O elenco é gigantesco como o da Bíblia, com cerca de 80 atores creditados. A turma inclui remanescentes da franquia, como Angela Bassett, na pele da presidente dos Estados Unidos (como na minissérie Dia Zero, também de 2025), e acréscimos — por exemplo, Katy O'Brian (de O Mandaloriano e Love Lies Bleeding) e dois coadjuvantes de seriados populares do Apple TV+: Tramell Tillman (de Ruptura) e Hannah Waddingham (de Ted Lasso).
Um dos cenários visitados, na África do Sul, é uma espécie de Arca de Noé do conhecimento humano.

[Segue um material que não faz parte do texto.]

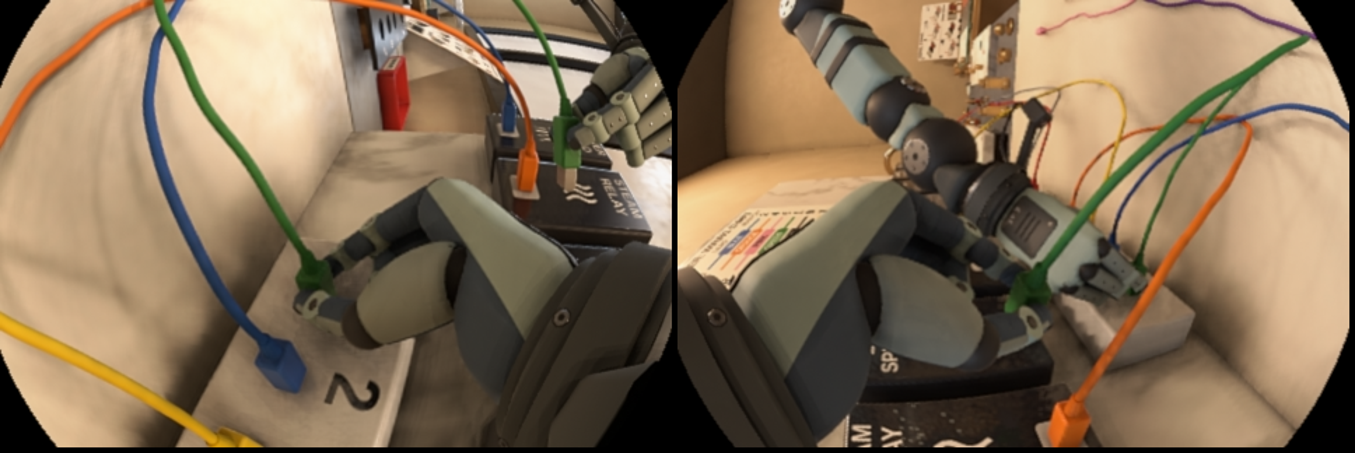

A trama traz de volta personagens e elementos do que a gente pode considerar o Antigo Testamento, ou seja, os primeiros filmes da franquia Missão: Impossível, antes de o diretor Christopher McQuarrie assumir o comando, na quinta aventura. Vale dizer que este é um ponto controverso de O Acerto Final. Por um lado, acho bacana a ideia de interligar os enredos de todos os oito títulos, como se fosse uma única saga. Por outro, isso inclui revelar conexões familiares muito forçadas e encher o novo filme de flashbacks que acabam inflando a sua duração — são quase três horas.
A ameaça é de um apocalipse: a inteligência artificial pode se apoderar de todos os arsenais nucleares do mundo e acabar com a vida na Terra.

O nome do vilão é Gabriel (papel do insosso Esai Morales, um ponto fraco do filme), que na Bíblia é conhecido como o mensageiro de Deus, mas em O Acerto Final é o mensageiro do Anti-Deus, ou do Anticristo.
A Entidade é por vezes chamada de Senhor das Mentiras, expressão parecida com o nome dado a Satanás por Jesus Cristo no versículo João 8:44.
A chave que pode controlar a inteligência artificial tem formato de cruz.
E tanto o personagem Ethan Hunt quanto o ator Tom Cruise ganham contornos de Jesus Cristo, de um messias — alguém chega a dizer que ele precisa ser o melhor dos homens no pior dos tempos.
No filme, é só Ethan que pode salvar a humanidade, e para isso talvez ele precise se sacrificar. Pode ser até que tenha de ser ressuscitado.
Os integrantes de sua equipe sempre foram como seus apóstolos, e em O Acerto Final Ethan acolhe uma "pecadora", a assassina Paris (Pom Klementieff).
Se no filme a inteligência artificial está corrompendo imagens digitais e destruindo a verdade como a conhecemos, e se nas produções cinematográficas a inteligência artificial está cada vez mais presente, do lado de fora da tela Tom Cruise diz para a indústria e para o público que ele é a Encarnação da Verdade, com seu compromisso de se expor ao perigo nas cenas de ação e de evitar ao máximo os efeitos de computação gráfica.
Aliás, para Cruise a sala de cinema é como uma igreja, um templo sagrado onde a comunhão do público é uma experiência impossível de ser repetida na sala de casa. O ator já disse que nunca vai lançar um filme diretamente no streaming e pelo menos uma vez foi mesmo o salvador de Hollywood, quando Top Gun: Maverick (2022) se tornou o primeiro megassucesso de bilheteria depois da pandemia, que afugentou muitos espectadores e acelerou uma mudança de hábito: muita gente migrou para as plataformas na época da covid-19 e praticamente nunca mais voltou a frequentar um cinema.
Por fim, há duas cenas de ação — o mergulho no submarino nuclear afundado no geladíssimo Mar de Bering e as acrobacias na asa de um avião bimotor — que reafirmam a aproximação de Ethan Hunt e de Tom Cruise com Jesus Cristo: o personagem e o ator são tão humanos quanto divinos. É realmente um homem que está lá, debaixo d'água ou no céu, mas o que ele faz parece milagre.